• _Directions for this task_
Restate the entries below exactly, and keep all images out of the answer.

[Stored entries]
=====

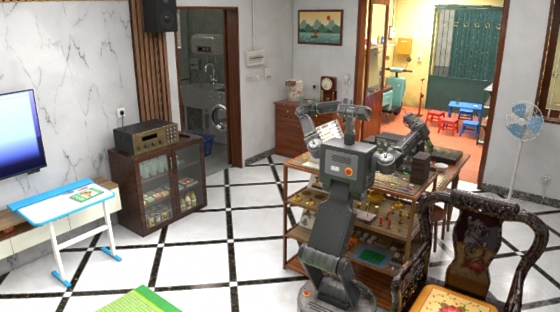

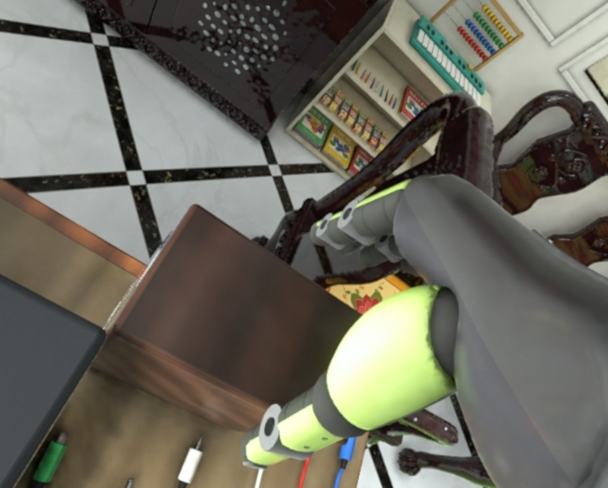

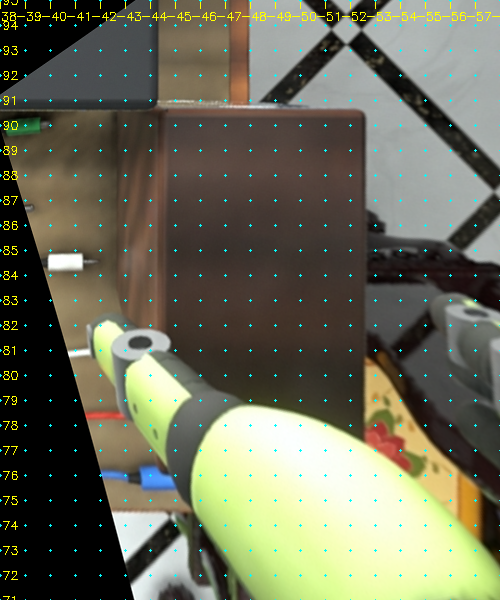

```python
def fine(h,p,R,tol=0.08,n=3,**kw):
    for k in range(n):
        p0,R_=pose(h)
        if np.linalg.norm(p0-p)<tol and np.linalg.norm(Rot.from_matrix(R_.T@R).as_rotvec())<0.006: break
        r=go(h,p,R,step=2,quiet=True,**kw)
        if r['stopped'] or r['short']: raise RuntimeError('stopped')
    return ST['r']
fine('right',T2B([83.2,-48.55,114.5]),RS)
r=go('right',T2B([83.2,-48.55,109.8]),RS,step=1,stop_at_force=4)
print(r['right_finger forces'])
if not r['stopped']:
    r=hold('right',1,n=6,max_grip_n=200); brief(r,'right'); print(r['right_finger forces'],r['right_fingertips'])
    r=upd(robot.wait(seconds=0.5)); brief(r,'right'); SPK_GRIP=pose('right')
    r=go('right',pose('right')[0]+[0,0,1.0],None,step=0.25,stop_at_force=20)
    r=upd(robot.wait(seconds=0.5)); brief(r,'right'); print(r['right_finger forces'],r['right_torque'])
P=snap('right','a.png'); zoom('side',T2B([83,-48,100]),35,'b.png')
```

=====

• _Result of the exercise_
```python
def fine(h,p,R,tol=0.08,n=3,**kw):
    for k in range(n):
        p0,R_=pose(h)
        if np.linalg.norm(p0-p)<tol and np.linalg.norm(Rot.from_matrix(R_.T@R).as_rotvec())<0.006: break
        r=go(h,p,R,step=2,quiet=True,**kw)
        if r['stopped'] or r['short']: raise RuntimeError('stopped')
    return ST['r']
fine('right',T2B([83.2,-48.55,114.5]),RS)
r=go('right',T2B([83.2,-48.55,109.8]),RS,step=1,stop_at_force=4)
print(r['right_finger forces'])
if not r['stopped']:
    r=hold('right',1,n=6,max_grip_n=200); brief(r,'right'); print(r['right_finger forces'],r['right_fingertips'])
    r=upd(robot.wait(seconds=0.5)); brief(r,'right'); SPK_GRIP=pose('right')
    r=go('right',pose('right')[0]+[0,0,1.0],None,step=0.25,stop_at_force=20)
    r=upd(robot.wait(seconds=0.5)); brief(r,'right'); print(r['right_finger forces'],r['right_torque'])
P=snap('right','a.png'); zoom('side',T2B([83,-48,100]),35,'b.png')
```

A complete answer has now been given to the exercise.